Tuesday, November 27, 2007

When the Levees Broke...














Zep's a good band, aren't they?

Many of my favorite songs by Led Zeppelin are off their forth album. You know, the vinyl/CD that have a few little known, obscure songs like Stairway to Heaven, Rock and Roll, Misty Mountain Hop... OK, every song on this album is a classic rock hit. The best of the bunch (outside of Stairway, my all time favorite song) would have to be When the Levee Breaks.

The song is a sonic masterpiece. The first thing that you hear is an echoing drum and top hat beat (played by John Bonham, the drummer). After a quick few seconds, the song breaks into full force with mega-heavy riffs by Jimmy Page (the guitarist) and a crazily haunting harmonica melody by Robert Plant (the high pitched singer). The harmonica in this song is interesting; the sounds made seem almost like echoing train whistles, almost like a fleet of locomotives going north. The verses are sung in the old fashioned Blues style (A-A-B), and seem to be about a levee. (Apparently, its in danger of breaking.)

As the song sludges on, the guitar and harmonica get even more intense, almost epic sounding. Drums fill in the areas that are not covered by the whirlwind of noise, along with giving a strong back beat to the fiery guitar (and harmonica) solos and the pleading, biting vocals. Everything seems ghostly, almost. Things pick up again near the end, with a big drum roll by Bonham -- and then things get strange. The sound itself starts swirling around, as if in some gigantic blender. Finally, once you had all you can possibly take, the song plops you out into an almost electronic sounding finish. And then you can finally breathe a sigh of relief.

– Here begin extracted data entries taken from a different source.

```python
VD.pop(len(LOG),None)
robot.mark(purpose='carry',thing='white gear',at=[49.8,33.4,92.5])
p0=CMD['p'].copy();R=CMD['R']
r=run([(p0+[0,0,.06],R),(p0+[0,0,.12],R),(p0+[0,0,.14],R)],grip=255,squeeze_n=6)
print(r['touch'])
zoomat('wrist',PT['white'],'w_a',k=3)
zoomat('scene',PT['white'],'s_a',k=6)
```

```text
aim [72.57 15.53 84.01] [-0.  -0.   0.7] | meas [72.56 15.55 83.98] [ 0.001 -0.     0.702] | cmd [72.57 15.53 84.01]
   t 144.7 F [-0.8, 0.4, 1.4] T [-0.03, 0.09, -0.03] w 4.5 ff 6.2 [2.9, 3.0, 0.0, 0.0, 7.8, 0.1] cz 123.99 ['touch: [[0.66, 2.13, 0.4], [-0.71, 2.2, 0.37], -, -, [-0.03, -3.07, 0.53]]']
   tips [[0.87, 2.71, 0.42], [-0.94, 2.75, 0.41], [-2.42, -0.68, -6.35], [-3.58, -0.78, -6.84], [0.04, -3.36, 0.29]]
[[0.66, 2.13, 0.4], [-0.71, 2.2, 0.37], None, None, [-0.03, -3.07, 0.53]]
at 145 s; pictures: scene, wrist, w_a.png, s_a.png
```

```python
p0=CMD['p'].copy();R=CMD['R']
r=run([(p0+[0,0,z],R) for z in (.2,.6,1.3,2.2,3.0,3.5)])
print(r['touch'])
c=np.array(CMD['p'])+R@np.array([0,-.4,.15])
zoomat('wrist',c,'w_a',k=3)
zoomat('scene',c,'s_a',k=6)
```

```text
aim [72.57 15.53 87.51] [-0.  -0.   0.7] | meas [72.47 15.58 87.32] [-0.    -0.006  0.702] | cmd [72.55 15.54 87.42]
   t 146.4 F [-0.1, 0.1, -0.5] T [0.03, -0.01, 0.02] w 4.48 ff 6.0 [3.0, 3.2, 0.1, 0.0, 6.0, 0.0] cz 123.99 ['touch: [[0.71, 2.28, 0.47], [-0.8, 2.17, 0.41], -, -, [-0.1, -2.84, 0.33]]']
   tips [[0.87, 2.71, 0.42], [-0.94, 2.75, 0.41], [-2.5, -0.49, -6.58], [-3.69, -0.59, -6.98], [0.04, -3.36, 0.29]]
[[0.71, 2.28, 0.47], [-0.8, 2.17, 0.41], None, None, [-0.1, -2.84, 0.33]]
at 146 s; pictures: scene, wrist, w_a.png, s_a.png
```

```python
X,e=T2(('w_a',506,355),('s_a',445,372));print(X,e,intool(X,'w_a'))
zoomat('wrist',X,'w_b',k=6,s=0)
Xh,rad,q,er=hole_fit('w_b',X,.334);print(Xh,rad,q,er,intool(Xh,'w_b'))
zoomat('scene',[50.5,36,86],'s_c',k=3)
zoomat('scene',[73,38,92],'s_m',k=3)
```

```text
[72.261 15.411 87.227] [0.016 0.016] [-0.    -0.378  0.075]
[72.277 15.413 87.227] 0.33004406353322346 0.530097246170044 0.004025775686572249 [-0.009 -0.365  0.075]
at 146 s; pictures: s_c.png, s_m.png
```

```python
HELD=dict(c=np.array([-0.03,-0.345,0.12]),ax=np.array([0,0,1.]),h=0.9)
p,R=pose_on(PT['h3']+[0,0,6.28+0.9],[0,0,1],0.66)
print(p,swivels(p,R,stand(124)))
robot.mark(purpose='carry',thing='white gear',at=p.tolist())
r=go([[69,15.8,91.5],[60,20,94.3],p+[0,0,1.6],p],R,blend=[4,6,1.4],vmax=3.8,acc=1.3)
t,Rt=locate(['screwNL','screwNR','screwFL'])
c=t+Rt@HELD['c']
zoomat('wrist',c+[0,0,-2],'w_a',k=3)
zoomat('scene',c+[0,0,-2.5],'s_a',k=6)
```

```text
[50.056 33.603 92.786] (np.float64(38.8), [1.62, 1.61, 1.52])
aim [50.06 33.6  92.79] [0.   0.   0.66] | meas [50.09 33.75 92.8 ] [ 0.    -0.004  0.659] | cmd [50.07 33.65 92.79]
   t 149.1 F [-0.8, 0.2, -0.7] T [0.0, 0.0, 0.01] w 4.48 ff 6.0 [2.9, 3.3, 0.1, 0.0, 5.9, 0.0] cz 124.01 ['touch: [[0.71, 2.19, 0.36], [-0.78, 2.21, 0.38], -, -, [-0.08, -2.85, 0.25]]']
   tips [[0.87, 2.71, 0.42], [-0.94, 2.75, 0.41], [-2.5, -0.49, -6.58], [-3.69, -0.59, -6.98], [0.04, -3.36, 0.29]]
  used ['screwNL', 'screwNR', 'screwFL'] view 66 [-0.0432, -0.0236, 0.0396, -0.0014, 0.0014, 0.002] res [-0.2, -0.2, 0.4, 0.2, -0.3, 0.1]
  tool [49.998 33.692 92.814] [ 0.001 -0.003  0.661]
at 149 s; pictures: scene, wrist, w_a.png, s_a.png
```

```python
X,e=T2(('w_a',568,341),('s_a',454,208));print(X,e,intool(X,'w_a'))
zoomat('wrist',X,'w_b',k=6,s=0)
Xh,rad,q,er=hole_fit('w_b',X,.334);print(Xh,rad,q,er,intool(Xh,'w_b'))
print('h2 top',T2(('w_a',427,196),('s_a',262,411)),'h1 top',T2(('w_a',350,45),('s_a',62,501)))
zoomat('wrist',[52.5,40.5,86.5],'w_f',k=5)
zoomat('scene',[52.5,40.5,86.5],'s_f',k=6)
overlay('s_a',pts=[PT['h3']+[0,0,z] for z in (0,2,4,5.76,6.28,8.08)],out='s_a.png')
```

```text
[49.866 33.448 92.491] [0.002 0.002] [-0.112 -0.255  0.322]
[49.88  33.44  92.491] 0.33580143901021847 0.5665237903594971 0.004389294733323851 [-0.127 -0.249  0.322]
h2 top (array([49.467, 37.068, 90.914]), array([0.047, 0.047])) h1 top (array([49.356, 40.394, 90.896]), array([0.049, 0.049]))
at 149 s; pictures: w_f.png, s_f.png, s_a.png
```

So what does this song have to do with a place? Well, surprisingly a lot; this is actually a cover of a Memphis Minnie song about the Great Mississippi Flood of 1927. According to National Geographic, they had a lot of rain down in the Mississippi delta that year (like TEN TIMES as is usual annually!) Anyways, the article states that the U.S. Army Corps of Engineers built many levees to hold back back the river back then, and the Corps stood by their work, thinking that it would be enough to hold back the river. Unfortunately, they weren't enough to hold back the massive amounts of fluid that would come by that year. After the levees were razed, the Corps forced the local Blacks to rebuild the engineers shattered failures, many of them at gunpoint. This is the place and event that the song is about.

Zeppelins interpretation of Minnie's blues number seems to evoke the chaos of the flood. The music sounds crazy, chaotic and hard, much like the storms and rushing water (and slave camp like conditions for the workers) really were. The lyrics in the non blues sounding verses deal with getting out of the place, and these lyrics are more pleading, frenzied than the relatively quieter bluesy sections. It's quite a hellish place that the music takes you to.

Anyways, the reason I probably like this song so much is the hard blues rock feel that it has with it (as well as its epic sounding qualities, as I mentioned above). The music states it's emotion and purpose well, and in my humble opinion, is probably one of the deeper and more gripping Zeppelin songs. (Of course, most Zep songs are about how great women and Hobbits are, in all fairness.) For me at least, it is a great pleasure to listen too.

EDIT: Just in case you wanted to listen to the song itself... The music is set to pictures of the devastation that Katrina left behind, and I think the combination is very moving. This song really took a whole new meaning two years ago.